Revista Veja
A CPI do MEC não sai porque a bola está com
a velha guarda da velhíssima política
Um dos cacoetes mais frequentes na
avaliação sobre a competência de políticos é o de levar em conta resultados
obtidos ignorando os métodos adotados. Quando a pessoa alcança êxitos
repetidos, confere-se a ela condecoração máxima no quesito “habilidade política”
e por isso passa a ser celebrada.
Aceita-se, assim, que os fins justificam os
meios, costume condenado na teoria, mas muito festejado na prática. Tal
celebração da esperteza em prejuízo do critério da boa conduta entre nós é um
hábito, cujo prazo de validade expira quando algum escândalo dá um tombo no
esperto.
Os exemplos estão aí. Tanto dos que tiveram
a carreira encerrada quanto daqueles cuja reabilitação confirma o dito: alguns
fundos de poço na política têm molas. E há também os que, depois de uma vida
dedicada a expedientes escusos de menor porte, obtêm sucesso no repúdio a
grandes malandragens, mas se juntam aos seus autores quando a necessidade bate
à porta.
É o caso do presidente Jair Bolsonaro. Vai se dando muito bem
em sua aliança de resultados com o Centrão, grupo a que sempre pertenceu na
condição de soldado raso. Note-se, vai se dando bem segundo aqueles critérios
citados acima, da esperteza chamada de habilidade. Nada a ver com probidade,
transparência, legalidade e demais pré-requisitos exigidos pela Constituição ao
bom exercício da administração pública.
Por aquela óptica torta, há uma avaliação corrente no mundo político, até entre gente defensora da ética no palanque, de que Bolsonaro está “fazendo tudo certo”. Seu novo/velho partido, o PL, tornou-se a maior bancada da Câmara e suas outras legendas-satélite também ganharam força, somando cerca de 200 deputados. Contingente agora organizado e bem alimentado a poder do Orçamento da União, sob as batutas de Ciro Nogueira, ministro-chefe da Casa Civil, e Arthur Lira, presidente da Câmara.

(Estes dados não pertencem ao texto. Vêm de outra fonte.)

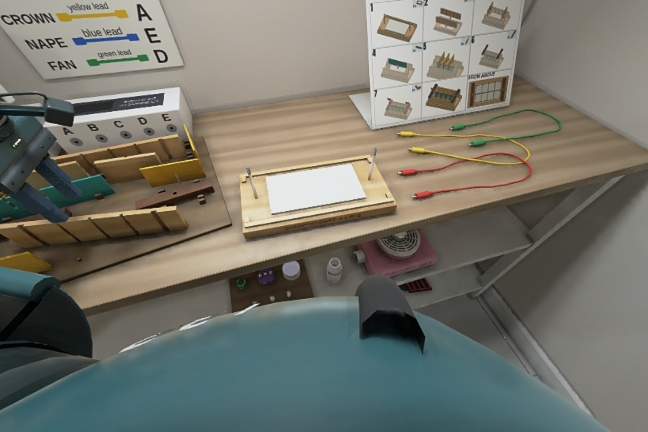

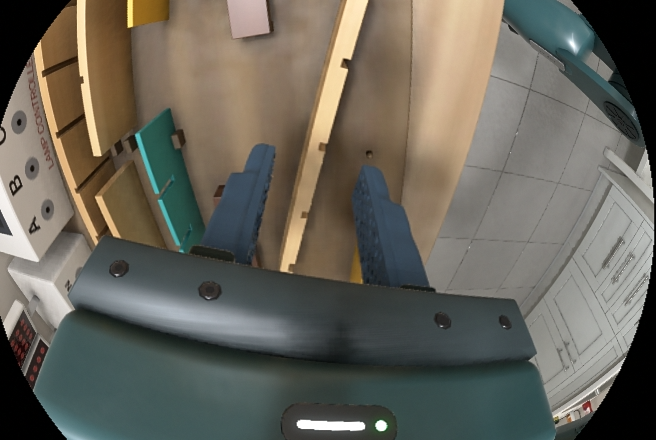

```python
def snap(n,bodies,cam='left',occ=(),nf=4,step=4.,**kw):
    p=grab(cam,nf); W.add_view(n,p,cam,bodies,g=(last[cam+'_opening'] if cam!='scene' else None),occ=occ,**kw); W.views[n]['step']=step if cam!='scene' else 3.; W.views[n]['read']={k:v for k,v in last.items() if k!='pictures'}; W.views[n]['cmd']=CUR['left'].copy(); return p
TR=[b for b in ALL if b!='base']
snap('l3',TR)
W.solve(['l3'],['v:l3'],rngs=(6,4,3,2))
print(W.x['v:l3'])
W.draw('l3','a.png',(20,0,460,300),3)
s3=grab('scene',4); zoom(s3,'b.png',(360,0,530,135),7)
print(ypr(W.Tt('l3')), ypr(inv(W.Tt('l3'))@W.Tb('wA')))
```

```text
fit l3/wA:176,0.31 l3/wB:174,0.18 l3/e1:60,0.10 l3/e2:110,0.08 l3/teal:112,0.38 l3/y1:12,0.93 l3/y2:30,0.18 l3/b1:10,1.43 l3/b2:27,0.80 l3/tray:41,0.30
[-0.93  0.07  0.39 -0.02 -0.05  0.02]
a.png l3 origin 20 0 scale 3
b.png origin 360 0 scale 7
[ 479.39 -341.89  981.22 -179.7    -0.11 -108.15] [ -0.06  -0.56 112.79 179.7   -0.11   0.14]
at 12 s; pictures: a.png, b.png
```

Cenário muito diferente daquele onde se fez
a CPI da Covid, em abril de 2021. As 27 assinaturas necessárias à instalação da
comissão foram obtidas com facilidade e ninguém as retirou. O presidente do
Senado, Rodrigo Pacheco, tentou dar uma de mineiro joão sem braço, mas foi
chamado às falas pelo Supremo Tribunal Federal.
Deu-se a CPI, com muita ajuda do governo e sua tropa de trapalhões capitaneada pelos inacreditáveis Eduardo Pazuello, na Saúde, e Onyx Lorenzoni, no Palácio. Descobriram-se armações escabrosas que, por obra do aparelhamento e esvaziamento das instâncias de fiscalização, até o momento chegaram a lugar nenhum. Sorte do mandatário os trabalhos terem se encerrado um ano antes das eleições.

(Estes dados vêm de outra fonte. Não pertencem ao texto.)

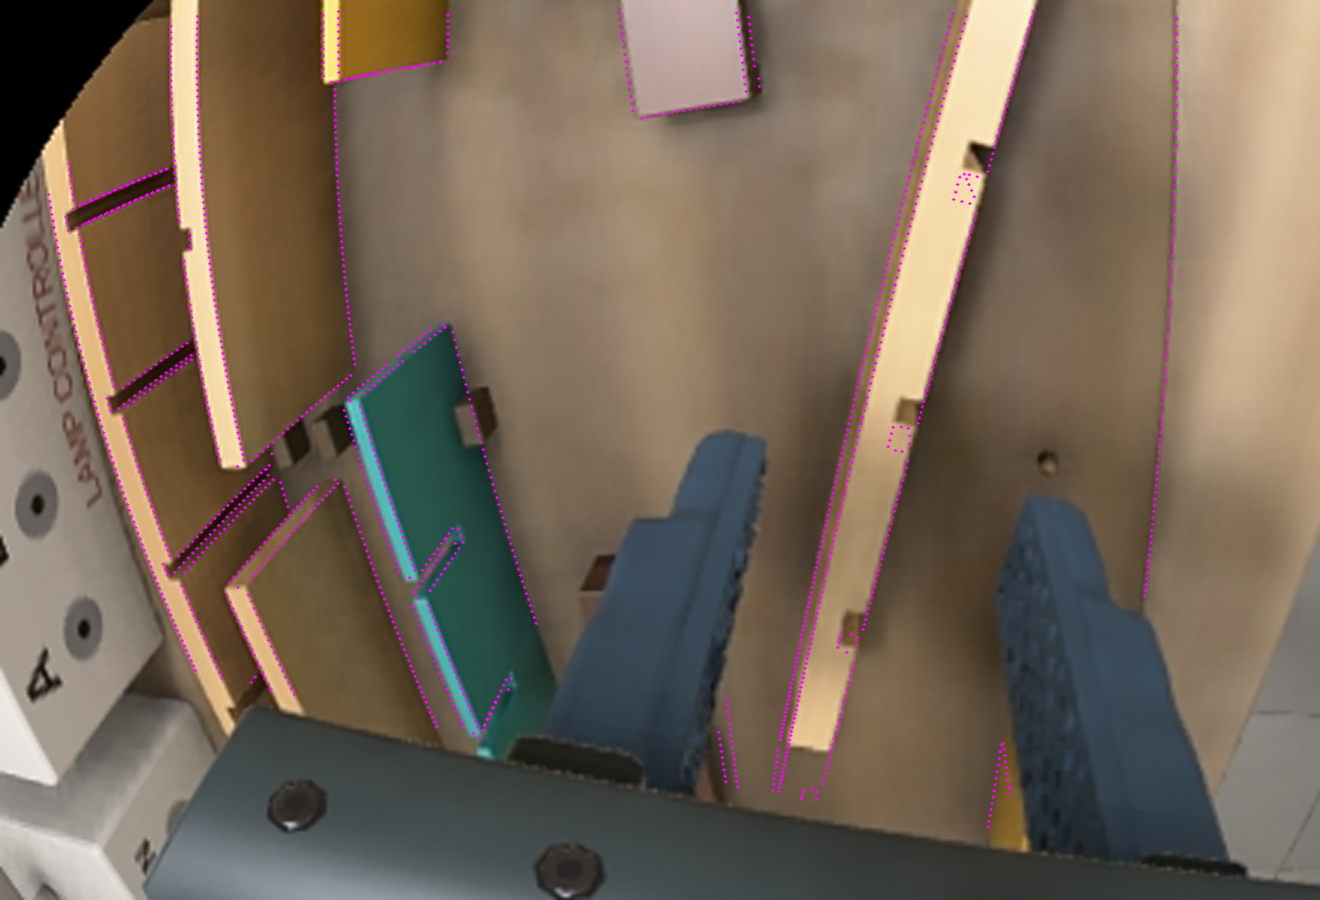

Já neste crucial 2022 a história é outra.
Tão diversa que é possível cravar o seguinte: a CPI do Senado para investigar
denúncias graves no Ministério da Educação não se instala e, caso se instale,
não funcionará. Por vários motivos, sendo o principal o fato de a bola estar
nos pés e nas mãos da velha guarda da velhíssima política. Num instante, esse
pessoal retirou quatro assinaturas do requerimento.
Enquanto isso, movimentava-se a bancada
evangélica preocupada com o efeito do envolvimento de pastores acusados de
pedir propina para intermediar liberação de verbas. Ao mesmo tempo,
orquestrava-se a grita no Congresso contra o “uso eleitoral” da CPI. Nesse
aspecto, não ajuda o autor do requerimento, senador Randolfe Rodrigues, ser um
dos coordenadores da campanha de Luiz Inácio da Silva.

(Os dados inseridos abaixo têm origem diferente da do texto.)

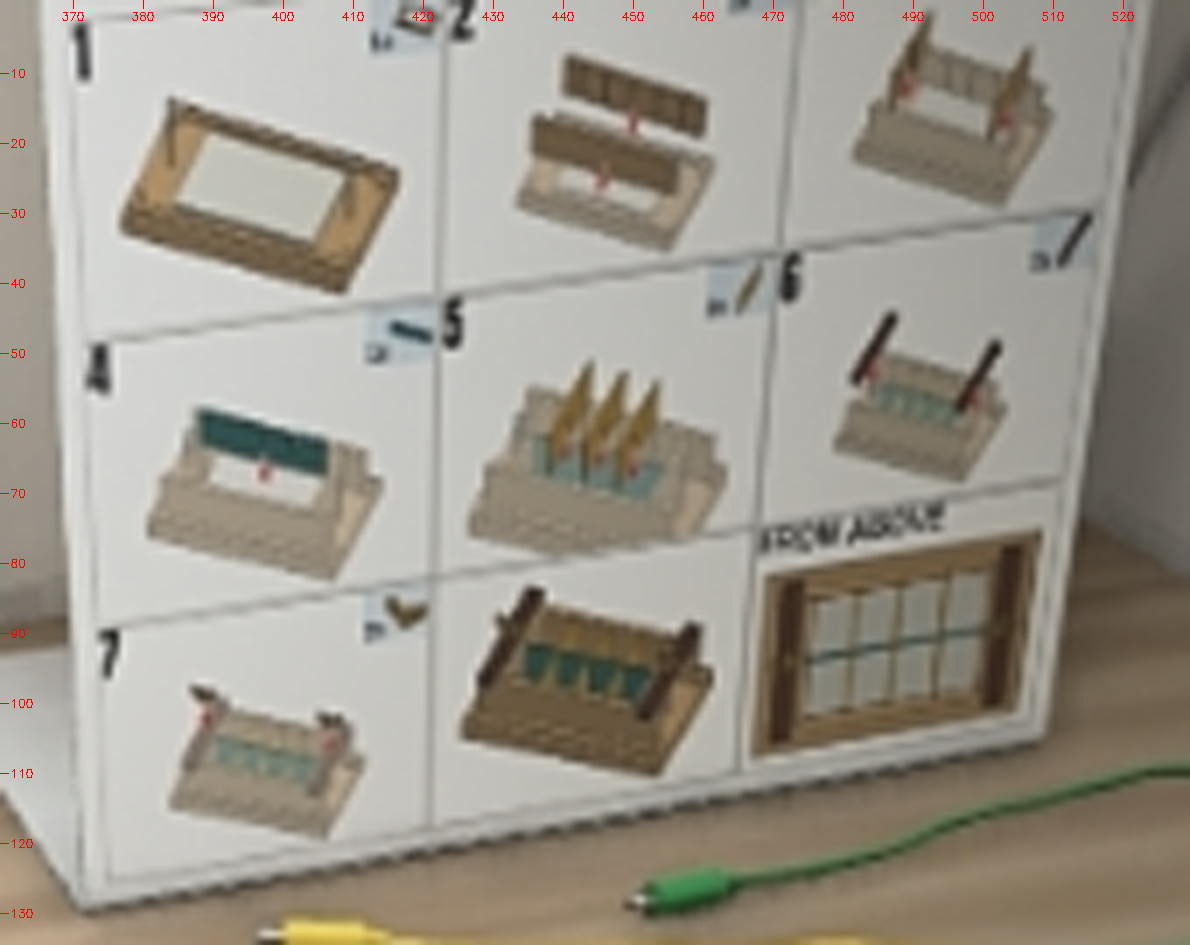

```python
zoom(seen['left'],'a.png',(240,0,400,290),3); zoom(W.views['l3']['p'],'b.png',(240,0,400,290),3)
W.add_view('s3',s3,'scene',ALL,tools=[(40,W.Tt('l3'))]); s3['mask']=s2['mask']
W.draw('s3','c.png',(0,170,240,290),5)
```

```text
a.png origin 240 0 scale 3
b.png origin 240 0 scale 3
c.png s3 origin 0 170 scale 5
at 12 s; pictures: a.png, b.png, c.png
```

Detalhe até irrelevante não fosse a atuação
da força-tarefa desta vez montada sob o parâmetro da “habilidade política”
lastreada no vale-tudo. Vale até — e talvez principalmente — mentir de modo
descarado quando se alude, por exemplo, à ausência de um “fato determinado”.
Não seja por isso. Na falta de um, há vários:
intermediação indevida, pedido de propina, ônibus superfaturados, “venda” de
escolas inexistentes, contratos de fornecimento de material em favor de
empresas comadres, favorecimento de aliados na distribuição de verbas e o que
mais haveria para descobrir sob os escombros do aparelhamento do Fundo Nacional
de Desenvolvimento da Educação.
Enquanto a CPI da Covid revelou ilicitudes, os escândalos precedem a CPI do MEC, que, ao que tudo indica, não ocorrerá por razão semelhante à da absolvição de Dilma Rousseff-Michel Temer na Justiça Eleitoral por “excesso de provas”. Aqui há excesso de fatos sobre os quais o governo trabalha, com “habilidade política”, para esconder as provas.